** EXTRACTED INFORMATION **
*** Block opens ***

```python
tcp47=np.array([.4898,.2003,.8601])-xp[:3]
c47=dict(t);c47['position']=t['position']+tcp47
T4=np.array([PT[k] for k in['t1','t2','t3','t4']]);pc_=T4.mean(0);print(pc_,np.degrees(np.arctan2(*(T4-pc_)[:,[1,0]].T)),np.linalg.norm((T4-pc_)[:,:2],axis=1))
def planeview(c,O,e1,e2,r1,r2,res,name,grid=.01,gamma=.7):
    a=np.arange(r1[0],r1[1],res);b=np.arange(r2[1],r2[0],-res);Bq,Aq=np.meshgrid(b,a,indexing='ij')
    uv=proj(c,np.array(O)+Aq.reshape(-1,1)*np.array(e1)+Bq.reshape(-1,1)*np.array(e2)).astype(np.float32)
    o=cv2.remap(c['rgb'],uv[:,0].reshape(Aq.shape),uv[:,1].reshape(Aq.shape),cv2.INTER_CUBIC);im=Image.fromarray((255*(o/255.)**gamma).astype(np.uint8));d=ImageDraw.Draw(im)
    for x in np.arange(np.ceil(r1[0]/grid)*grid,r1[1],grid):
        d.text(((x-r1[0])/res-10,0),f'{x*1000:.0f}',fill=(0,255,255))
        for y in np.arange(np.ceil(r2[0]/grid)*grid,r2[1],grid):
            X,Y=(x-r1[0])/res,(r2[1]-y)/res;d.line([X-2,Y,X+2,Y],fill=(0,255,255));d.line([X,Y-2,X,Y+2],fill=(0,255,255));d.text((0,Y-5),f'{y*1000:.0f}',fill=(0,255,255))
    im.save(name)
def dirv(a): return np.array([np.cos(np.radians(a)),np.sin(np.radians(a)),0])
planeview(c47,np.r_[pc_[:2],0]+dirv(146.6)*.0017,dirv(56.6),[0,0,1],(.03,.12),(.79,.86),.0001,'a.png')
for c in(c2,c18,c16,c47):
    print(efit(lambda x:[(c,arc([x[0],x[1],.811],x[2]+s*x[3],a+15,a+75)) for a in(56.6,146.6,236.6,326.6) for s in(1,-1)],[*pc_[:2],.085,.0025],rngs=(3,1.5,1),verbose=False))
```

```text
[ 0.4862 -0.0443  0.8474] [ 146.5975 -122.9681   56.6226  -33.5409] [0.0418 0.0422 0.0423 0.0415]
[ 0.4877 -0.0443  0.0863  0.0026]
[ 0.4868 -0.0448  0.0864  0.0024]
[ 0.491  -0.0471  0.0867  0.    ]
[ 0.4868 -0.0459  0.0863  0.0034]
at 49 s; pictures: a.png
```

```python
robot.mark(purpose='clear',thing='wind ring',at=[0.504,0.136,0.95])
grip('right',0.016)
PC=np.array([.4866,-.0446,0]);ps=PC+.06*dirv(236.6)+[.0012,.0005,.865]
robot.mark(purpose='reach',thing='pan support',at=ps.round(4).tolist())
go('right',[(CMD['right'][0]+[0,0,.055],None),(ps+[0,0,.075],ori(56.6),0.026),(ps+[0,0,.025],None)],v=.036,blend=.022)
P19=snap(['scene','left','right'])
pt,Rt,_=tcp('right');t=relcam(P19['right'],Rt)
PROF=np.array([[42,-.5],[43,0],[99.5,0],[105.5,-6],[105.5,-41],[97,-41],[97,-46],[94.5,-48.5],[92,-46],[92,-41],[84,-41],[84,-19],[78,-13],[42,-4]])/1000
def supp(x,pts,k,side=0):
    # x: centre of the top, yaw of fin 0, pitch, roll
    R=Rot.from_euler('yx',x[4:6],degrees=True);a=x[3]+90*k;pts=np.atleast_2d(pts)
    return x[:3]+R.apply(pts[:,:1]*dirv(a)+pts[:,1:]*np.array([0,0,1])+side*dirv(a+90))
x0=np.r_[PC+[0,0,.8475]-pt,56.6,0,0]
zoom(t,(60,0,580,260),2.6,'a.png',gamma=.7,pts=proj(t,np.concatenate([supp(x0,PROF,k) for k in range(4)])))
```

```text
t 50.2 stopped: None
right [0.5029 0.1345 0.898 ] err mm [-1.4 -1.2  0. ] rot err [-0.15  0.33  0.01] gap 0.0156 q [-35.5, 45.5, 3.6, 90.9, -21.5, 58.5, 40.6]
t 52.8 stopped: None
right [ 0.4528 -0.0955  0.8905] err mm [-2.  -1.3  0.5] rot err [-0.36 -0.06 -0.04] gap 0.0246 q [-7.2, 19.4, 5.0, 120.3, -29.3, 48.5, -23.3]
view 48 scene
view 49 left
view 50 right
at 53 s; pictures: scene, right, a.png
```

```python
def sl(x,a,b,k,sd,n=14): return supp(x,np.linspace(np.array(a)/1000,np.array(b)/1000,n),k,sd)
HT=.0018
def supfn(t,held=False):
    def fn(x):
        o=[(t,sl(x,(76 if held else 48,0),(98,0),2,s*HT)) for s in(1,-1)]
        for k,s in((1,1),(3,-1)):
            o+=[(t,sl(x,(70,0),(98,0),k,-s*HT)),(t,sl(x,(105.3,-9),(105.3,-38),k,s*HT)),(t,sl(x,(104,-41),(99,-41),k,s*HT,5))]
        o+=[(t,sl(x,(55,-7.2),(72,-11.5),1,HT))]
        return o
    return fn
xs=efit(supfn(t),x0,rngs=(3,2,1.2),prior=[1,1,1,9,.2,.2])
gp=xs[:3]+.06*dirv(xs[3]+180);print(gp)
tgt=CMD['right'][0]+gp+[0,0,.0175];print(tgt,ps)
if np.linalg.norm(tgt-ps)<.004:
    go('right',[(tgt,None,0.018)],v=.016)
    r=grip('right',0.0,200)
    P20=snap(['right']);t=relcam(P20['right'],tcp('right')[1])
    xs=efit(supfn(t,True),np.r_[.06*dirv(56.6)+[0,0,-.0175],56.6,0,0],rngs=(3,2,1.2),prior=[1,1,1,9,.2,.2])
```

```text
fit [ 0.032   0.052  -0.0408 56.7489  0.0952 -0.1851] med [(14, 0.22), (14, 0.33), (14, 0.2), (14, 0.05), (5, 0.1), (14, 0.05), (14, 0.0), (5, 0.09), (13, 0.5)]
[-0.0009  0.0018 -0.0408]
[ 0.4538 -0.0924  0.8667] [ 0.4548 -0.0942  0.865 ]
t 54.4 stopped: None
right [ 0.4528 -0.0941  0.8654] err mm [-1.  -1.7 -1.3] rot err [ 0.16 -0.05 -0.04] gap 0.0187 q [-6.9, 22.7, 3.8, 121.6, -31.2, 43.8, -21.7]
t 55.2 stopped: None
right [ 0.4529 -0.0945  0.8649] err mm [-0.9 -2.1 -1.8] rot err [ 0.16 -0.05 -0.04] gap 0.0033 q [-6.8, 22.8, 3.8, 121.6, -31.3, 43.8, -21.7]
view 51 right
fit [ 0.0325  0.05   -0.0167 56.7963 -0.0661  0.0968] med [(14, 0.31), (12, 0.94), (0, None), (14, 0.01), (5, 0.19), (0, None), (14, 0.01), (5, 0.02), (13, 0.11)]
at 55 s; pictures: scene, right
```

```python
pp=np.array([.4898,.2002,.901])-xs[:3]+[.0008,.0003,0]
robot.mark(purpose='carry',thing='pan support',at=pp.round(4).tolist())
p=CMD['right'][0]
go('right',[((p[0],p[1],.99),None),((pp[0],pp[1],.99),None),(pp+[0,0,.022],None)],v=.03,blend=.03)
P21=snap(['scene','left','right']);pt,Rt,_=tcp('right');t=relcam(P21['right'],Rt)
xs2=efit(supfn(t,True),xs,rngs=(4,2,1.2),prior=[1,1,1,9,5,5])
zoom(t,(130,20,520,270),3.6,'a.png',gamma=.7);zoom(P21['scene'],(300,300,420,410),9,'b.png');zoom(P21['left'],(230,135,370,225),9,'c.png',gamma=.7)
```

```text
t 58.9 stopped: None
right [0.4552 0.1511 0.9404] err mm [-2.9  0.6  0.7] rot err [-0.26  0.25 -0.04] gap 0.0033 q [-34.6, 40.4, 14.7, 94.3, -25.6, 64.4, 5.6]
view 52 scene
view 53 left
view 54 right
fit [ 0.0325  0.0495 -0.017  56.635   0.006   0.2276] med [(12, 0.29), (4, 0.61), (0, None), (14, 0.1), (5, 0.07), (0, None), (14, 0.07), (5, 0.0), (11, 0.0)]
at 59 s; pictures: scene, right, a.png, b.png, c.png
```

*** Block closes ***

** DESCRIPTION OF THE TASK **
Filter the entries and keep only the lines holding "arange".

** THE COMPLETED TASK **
    a=np.arange(r1[0],r1[1],res);b=np.arange(r2[1],r2[0],-res);Bq,Aq=np.meshgrid(b,a,indexing='ij')
    for x in np.arange(np.ceil(r1[0]/grid)*grid,r1[1],grid):
        for y in np.arange(np.ceil(r2[0]/grid)*grid,r2[1],grid):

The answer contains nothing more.